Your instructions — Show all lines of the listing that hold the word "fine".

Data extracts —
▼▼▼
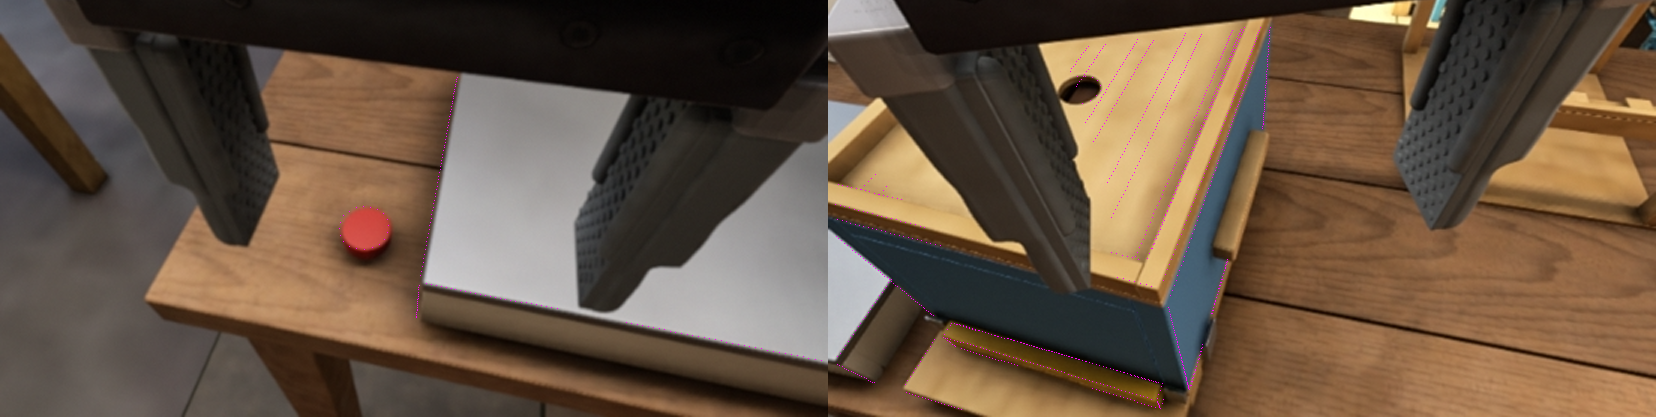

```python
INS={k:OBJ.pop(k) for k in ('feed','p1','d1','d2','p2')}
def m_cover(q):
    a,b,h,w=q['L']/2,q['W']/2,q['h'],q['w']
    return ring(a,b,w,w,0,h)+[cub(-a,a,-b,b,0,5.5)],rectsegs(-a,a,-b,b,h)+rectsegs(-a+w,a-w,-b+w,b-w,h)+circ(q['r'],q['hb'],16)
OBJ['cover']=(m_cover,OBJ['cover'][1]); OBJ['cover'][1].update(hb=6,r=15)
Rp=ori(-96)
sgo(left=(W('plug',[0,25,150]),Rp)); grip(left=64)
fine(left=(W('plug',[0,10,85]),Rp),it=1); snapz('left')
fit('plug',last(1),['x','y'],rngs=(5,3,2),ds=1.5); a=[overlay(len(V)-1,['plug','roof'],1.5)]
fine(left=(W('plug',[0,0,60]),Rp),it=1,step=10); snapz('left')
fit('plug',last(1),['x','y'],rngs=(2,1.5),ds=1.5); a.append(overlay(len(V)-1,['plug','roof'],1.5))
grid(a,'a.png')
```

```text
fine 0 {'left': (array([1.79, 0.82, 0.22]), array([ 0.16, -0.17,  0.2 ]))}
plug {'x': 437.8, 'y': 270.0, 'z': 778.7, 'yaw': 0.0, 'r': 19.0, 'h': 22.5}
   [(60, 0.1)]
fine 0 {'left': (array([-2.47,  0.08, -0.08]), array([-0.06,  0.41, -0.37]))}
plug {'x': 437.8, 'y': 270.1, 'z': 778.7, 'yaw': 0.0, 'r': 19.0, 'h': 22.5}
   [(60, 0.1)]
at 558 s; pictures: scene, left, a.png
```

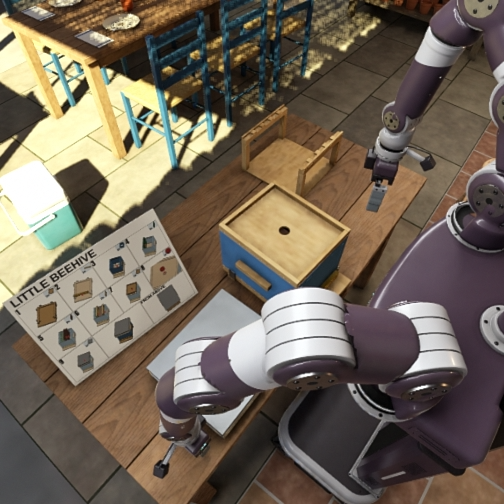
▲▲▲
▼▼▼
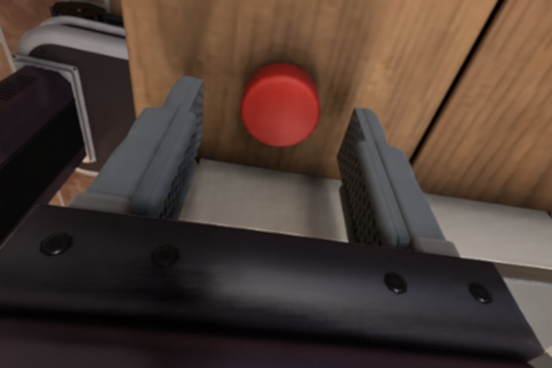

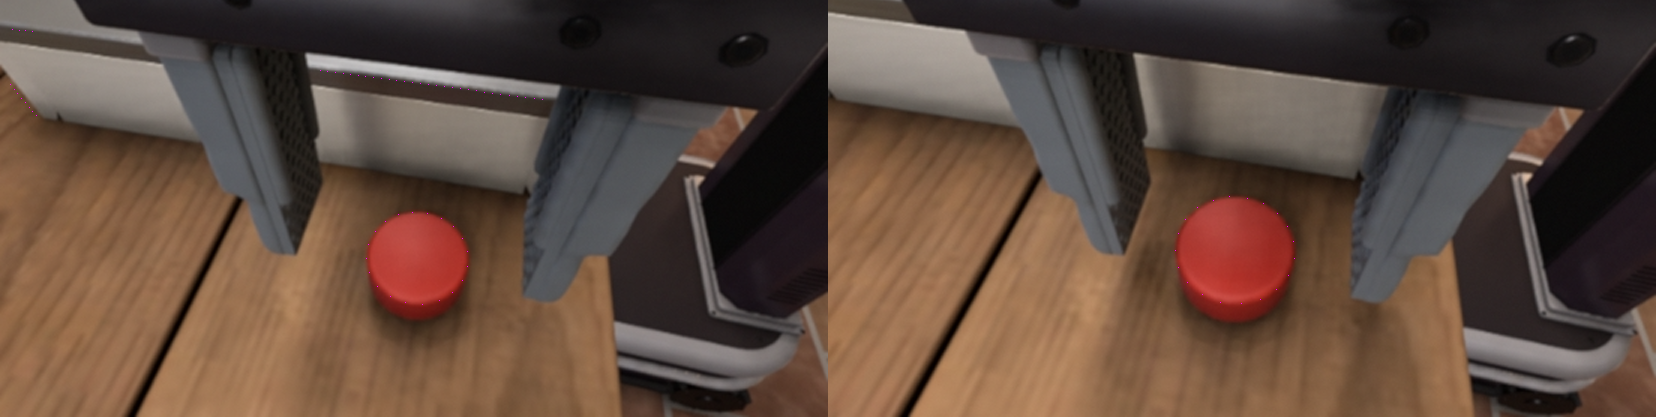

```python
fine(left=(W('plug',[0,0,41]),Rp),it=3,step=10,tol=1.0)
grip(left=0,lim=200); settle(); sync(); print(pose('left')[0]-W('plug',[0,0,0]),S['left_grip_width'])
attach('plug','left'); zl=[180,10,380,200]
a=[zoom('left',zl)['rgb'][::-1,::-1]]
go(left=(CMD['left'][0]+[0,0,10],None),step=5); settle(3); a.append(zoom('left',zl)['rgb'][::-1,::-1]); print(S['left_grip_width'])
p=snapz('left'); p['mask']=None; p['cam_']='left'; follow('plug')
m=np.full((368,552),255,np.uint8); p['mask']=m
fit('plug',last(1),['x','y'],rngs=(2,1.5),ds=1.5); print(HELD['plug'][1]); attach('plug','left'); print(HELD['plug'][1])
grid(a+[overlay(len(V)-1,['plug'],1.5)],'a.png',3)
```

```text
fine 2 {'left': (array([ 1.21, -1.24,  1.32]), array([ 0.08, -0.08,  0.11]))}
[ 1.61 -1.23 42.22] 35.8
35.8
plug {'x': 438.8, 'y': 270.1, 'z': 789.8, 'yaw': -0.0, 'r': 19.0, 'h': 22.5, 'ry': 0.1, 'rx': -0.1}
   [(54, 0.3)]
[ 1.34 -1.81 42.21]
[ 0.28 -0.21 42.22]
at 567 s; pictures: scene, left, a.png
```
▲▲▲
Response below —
fine(left=(W('plug',[0,10,85]),Rp),it=1); snapz('left')
fine(left=(W('plug',[0,0,60]),Rp),it=1,step=10); snapz('left')
fine 0 {'left': (array([1.79, 0.82, 0.22]), array([ 0.16, -0.17,  0.2 ]))}
fine 0 {'left': (array([-2.47,  0.08, -0.08]), array([-0.06,  0.41, -0.37]))}
fine(left=(W('plug',[0,0,41]),Rp),it=3,step=10,tol=1.0)
fine 2 {'left': (array([ 1.21, -1.24,  1.32]), array([ 0.08, -0.08,  0.11]))}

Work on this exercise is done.